- The Washington Times - Monday, September 19, 2005

FLAT TAX REVOLUTION: USING A POSTCARD TO ABOLISH THE IRS

By Steve Forbes

Regnery Publishing,

$24.95, 218 pages

If you read only one book between now and the end of the year, read this one. It will change the way you think about taxation. Common sense, clearly stated, jumps off nearly every one of its 158 pages of text (not counting several useful appendixes).

Publisher Steve Forbes is no newcomer to the idea of a flat tax that would do away with the 9-million-word federal tax code, filled as it is with deductions, credits, exemptions, brackets and confusion. The flat tax is simplicity itself. It would, he writes, “eliminate the possibility of setting up complicated tax avoidance schemes.” He quotes former House Majority Leader Dick Armey as saying, “The flat tax would have a chilling effect on the lobbying industry and would transform the political culture in Washington.”

Twice in losing campaigns for the Republican presidential nomination he plugged the flat tax, although his losses had almost nothing to do with that proposal. It is an axiom in politics that one should not make a major new idea the centerpiece of one’s campaign, for the vagaries of politics make it impossible for the idea to be properly absorbed and debated.
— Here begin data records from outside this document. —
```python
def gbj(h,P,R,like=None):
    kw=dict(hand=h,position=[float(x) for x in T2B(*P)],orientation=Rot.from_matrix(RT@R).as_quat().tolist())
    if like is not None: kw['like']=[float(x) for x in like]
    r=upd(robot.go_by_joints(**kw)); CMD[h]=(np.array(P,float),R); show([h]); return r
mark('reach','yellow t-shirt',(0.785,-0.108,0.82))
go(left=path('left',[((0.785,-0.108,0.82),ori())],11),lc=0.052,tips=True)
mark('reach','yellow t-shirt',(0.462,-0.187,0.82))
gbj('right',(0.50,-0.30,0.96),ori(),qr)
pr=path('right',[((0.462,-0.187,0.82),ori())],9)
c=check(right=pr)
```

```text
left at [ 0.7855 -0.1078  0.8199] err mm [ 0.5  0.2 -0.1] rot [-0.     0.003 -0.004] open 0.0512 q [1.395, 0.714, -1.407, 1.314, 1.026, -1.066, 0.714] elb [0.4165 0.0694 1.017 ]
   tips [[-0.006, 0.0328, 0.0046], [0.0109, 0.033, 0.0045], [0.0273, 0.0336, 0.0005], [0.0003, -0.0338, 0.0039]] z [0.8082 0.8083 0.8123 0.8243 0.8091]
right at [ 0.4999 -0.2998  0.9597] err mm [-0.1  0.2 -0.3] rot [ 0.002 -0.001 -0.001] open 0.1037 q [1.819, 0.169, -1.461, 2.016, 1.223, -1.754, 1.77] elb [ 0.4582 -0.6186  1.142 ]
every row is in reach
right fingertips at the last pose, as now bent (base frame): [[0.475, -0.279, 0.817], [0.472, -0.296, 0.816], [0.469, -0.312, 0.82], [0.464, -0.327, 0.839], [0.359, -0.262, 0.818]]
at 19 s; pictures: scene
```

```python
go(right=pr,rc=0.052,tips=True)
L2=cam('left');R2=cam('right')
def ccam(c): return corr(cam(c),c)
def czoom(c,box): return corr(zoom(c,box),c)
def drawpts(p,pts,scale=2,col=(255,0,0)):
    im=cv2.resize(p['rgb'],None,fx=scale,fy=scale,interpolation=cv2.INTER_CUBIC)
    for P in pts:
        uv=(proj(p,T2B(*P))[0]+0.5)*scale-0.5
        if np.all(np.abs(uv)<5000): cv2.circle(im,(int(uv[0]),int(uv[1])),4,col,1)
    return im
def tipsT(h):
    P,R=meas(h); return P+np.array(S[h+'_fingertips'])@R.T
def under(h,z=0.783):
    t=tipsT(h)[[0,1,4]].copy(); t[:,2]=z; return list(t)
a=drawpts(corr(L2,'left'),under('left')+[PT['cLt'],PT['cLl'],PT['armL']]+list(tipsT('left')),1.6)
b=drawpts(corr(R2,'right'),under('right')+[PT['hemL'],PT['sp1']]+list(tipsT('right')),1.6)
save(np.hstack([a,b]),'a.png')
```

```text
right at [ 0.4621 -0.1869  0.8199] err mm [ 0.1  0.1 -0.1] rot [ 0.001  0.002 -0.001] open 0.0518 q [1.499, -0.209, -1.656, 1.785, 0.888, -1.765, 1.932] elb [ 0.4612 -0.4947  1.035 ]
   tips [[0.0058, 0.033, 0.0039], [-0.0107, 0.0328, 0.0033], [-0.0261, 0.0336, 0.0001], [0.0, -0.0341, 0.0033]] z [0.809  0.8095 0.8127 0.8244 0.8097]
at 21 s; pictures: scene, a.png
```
Mr. Forbes is much better able to campaign for the flat tax today, away from partisan politics. Recently in Australia for a conference, he lobbied Prime Minister John Howard to adopt the concept.

In 1962, economists Milton and Rose Friedman first proposed a flat-rate income tax. In the 1980s, economists Alvin Rabushka and Robert Hall devoted a book to it. Now comes Mr. Forbes with an updated, comprehensive and convincing argument for it.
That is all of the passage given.